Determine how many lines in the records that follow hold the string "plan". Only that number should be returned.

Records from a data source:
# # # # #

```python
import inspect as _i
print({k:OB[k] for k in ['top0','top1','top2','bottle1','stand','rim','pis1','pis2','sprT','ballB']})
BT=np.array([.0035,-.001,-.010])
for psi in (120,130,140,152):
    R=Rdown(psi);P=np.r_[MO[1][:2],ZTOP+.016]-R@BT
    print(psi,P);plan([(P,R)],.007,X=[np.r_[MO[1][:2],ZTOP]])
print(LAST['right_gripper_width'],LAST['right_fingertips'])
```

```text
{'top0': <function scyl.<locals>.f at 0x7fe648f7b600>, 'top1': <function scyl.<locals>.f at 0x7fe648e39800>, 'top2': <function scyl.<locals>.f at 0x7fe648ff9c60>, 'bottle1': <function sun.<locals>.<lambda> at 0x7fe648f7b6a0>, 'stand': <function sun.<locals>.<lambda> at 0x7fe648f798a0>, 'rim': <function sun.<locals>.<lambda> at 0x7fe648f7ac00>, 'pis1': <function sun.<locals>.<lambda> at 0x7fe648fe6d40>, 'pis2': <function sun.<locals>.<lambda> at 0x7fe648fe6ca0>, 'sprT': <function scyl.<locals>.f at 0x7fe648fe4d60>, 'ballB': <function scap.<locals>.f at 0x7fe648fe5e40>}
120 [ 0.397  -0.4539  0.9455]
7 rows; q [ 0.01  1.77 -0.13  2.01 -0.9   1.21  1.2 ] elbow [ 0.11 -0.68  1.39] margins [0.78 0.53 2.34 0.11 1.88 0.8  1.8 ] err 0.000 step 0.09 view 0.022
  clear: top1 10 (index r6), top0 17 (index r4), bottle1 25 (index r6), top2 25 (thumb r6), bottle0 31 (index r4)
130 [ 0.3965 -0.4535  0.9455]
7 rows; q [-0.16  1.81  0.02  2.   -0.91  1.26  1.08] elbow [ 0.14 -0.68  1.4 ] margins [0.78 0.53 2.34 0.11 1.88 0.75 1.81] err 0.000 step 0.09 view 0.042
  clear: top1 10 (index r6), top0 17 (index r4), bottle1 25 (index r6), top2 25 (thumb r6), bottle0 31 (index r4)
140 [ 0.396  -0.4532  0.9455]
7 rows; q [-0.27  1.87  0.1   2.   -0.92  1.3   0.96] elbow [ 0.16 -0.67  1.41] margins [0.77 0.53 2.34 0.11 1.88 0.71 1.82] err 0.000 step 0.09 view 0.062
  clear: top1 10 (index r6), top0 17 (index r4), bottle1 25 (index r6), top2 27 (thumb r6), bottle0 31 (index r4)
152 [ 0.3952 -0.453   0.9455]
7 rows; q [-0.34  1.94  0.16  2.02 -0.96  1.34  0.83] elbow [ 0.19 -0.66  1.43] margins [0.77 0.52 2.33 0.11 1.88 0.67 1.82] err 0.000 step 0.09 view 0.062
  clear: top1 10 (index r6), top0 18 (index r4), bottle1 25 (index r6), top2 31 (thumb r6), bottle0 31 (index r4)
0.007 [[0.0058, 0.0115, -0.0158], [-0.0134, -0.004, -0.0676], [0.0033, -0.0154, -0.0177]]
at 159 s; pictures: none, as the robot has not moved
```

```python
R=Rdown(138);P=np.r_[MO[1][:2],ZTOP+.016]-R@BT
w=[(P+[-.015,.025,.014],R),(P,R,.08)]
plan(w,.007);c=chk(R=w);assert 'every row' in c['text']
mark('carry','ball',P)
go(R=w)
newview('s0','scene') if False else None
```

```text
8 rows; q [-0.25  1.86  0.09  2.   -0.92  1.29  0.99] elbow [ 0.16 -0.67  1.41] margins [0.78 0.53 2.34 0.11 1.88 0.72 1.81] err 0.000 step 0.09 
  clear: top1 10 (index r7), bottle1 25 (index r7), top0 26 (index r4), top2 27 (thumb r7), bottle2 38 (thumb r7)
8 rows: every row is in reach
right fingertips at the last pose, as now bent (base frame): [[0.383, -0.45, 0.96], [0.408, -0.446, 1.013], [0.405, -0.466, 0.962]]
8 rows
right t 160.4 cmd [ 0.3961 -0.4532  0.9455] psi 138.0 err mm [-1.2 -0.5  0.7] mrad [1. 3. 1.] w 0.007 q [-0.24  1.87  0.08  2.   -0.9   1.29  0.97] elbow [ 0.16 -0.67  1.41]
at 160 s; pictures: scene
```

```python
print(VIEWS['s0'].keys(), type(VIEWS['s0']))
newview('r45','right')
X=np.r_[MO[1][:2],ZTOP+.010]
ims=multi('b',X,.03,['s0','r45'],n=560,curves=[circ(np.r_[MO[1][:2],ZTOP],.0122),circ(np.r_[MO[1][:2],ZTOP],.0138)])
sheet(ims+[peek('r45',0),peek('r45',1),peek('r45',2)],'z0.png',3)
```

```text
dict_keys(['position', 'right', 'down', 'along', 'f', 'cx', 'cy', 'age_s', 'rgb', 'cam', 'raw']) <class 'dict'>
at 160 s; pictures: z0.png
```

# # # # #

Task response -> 2